Hyppolité and Athéné, the twins, aged eight, who had first peeped at us, now took us each by the hand, and led us upstairs.
"The last escaped prisoner we had here was a forger," said Hyppolité to us.
"He was a friend of father's," added Athéné over her shoulder, "and he escaped from prison about six weeks ago. He was afraid that the police would find his tools, so he threw them all into our cistern. They are there now."
We reached the top floor, and were shown by the twins into an apartment containing a double bed with a stuffy canopy of damask.
"This is the family bedroom," they said.
"And where are we to sleep?" I asked.
"Here," said Thémistoclé, the proud owner of the house. "My sister and I and the twins were using the bed until your arrival, but now we will sleep in the passage."
"The passage?" I echoed. "Haven't you any other beds, and were you all four using this one?"

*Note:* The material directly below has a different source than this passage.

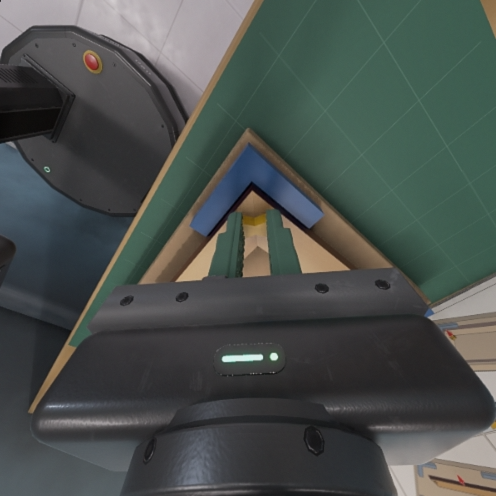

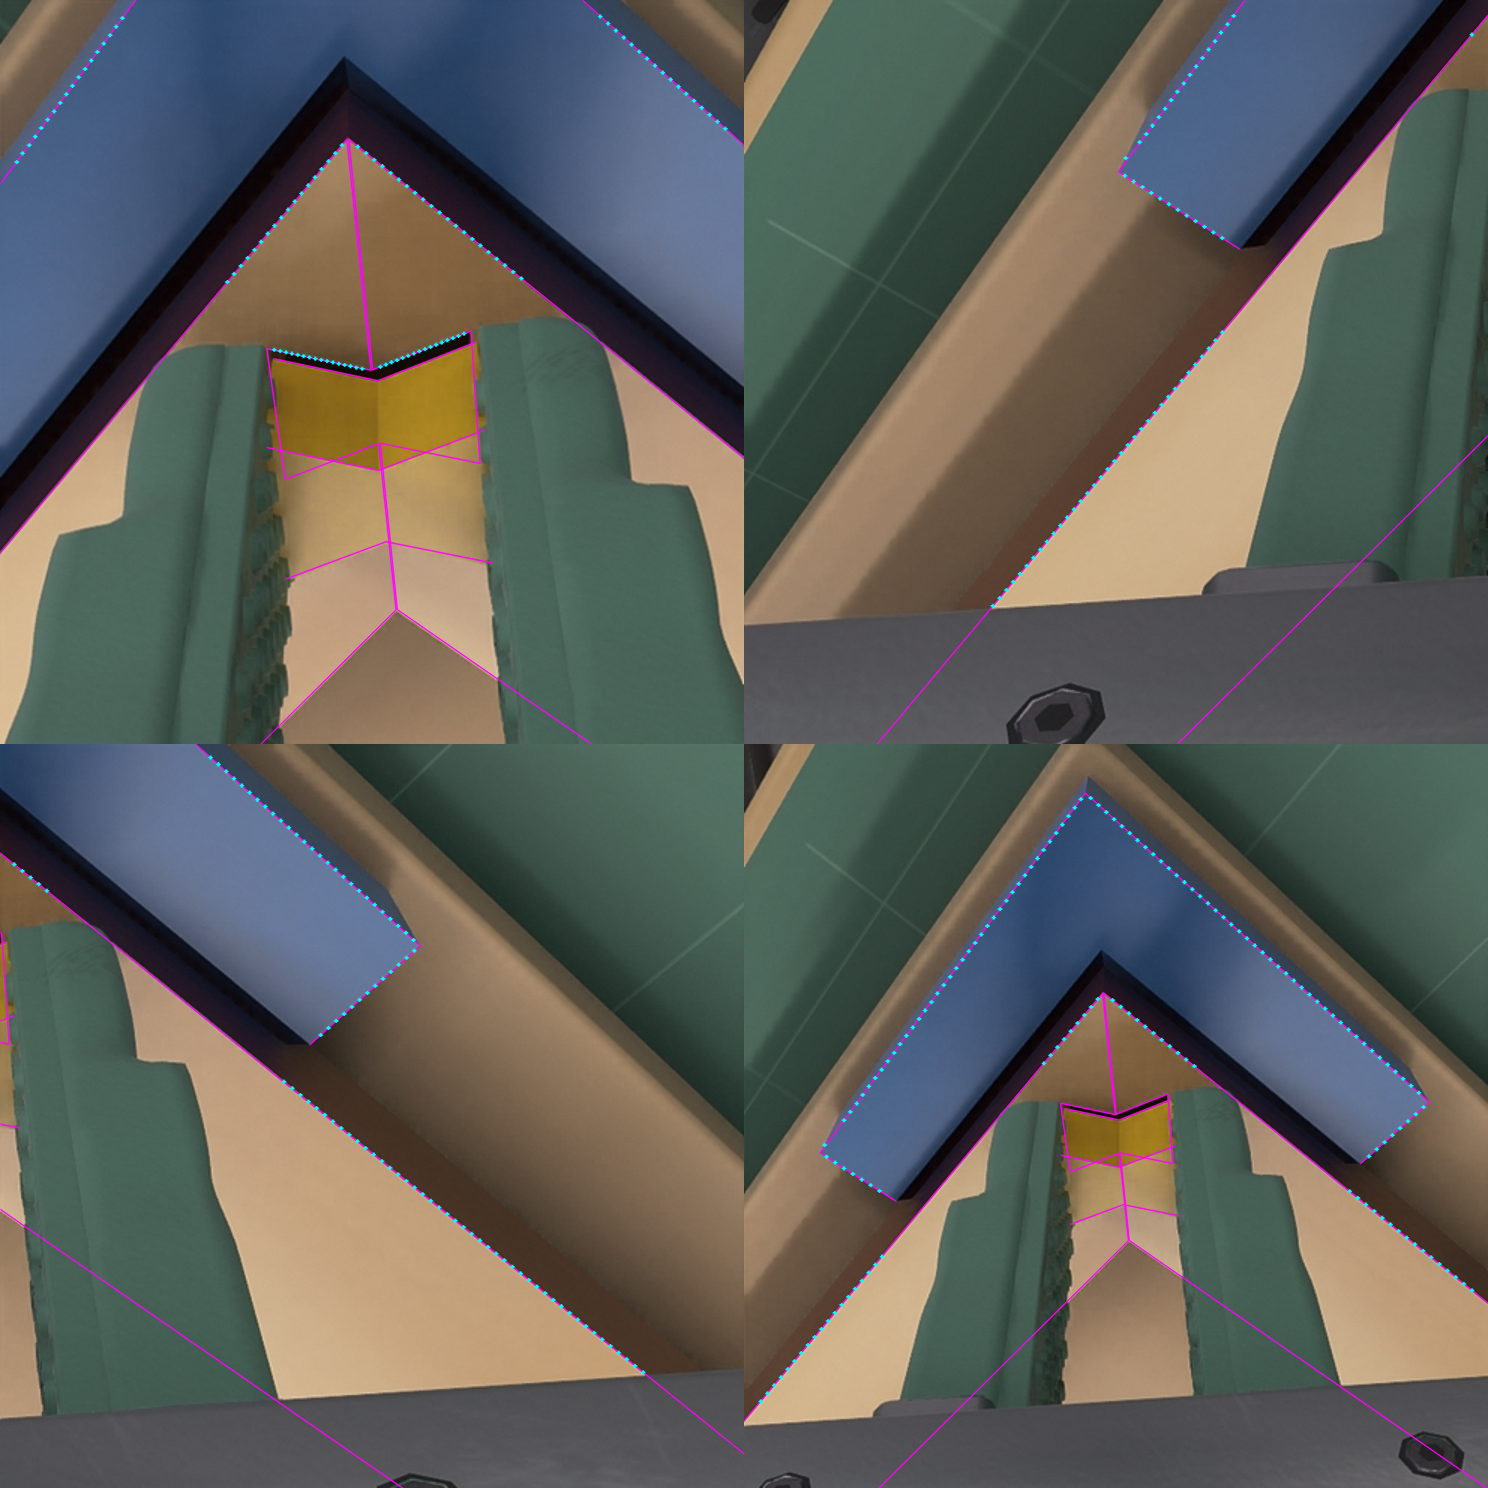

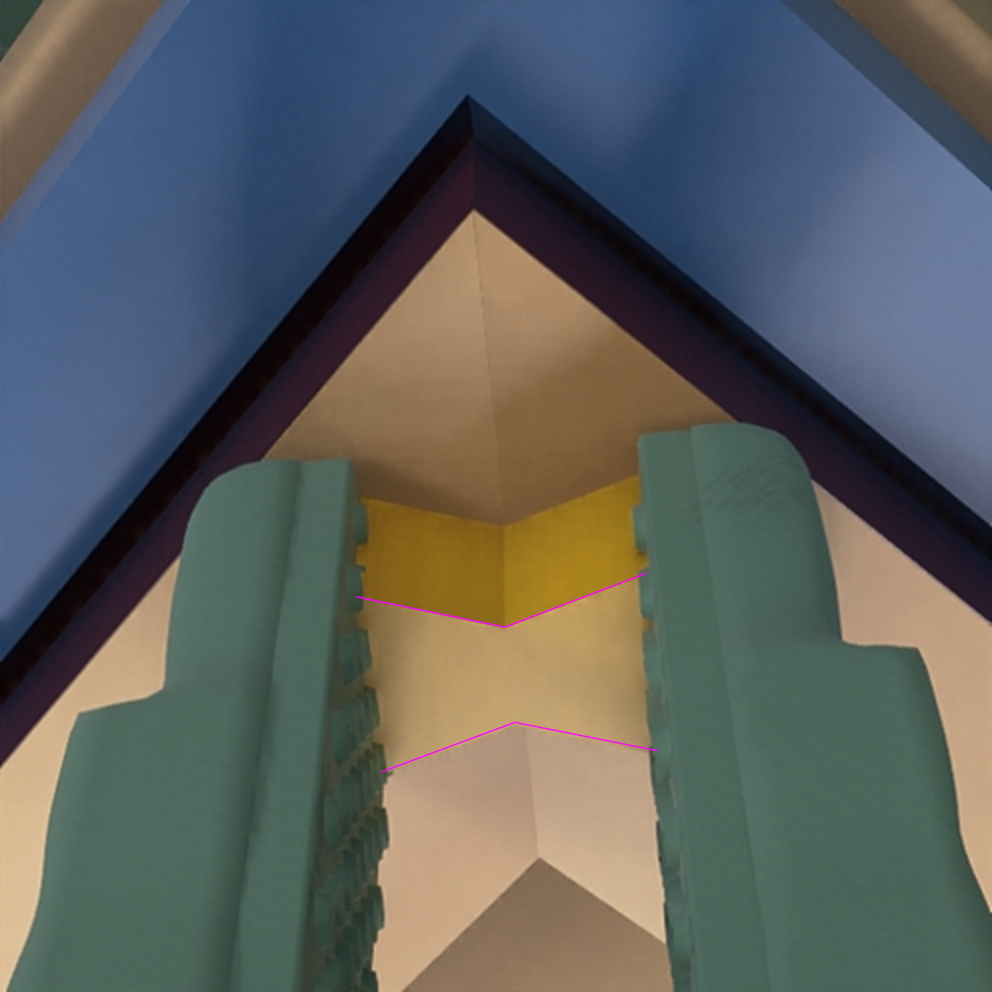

"Yes, yes. The other rooms are full of lodgers. There are three officers of the Turkish army here at present. But they won't disturb you, because they are hiding too."
"Mon Dieu!" said I, sitting on the bed--"but your sister can't sleep in the passage, can she?"
"Certainly, she's quite used to that sort of thing. It's safer also, in case the police come."
"I know all the police," said Athéné, "even when they are not in uniform; I can recognise them by their boots."
"And we are always on the look-out for them," added Hyppolité. "If the police come to search the house you will have to get into the cistern."
"Where the forger threw his tools," explained Athéné.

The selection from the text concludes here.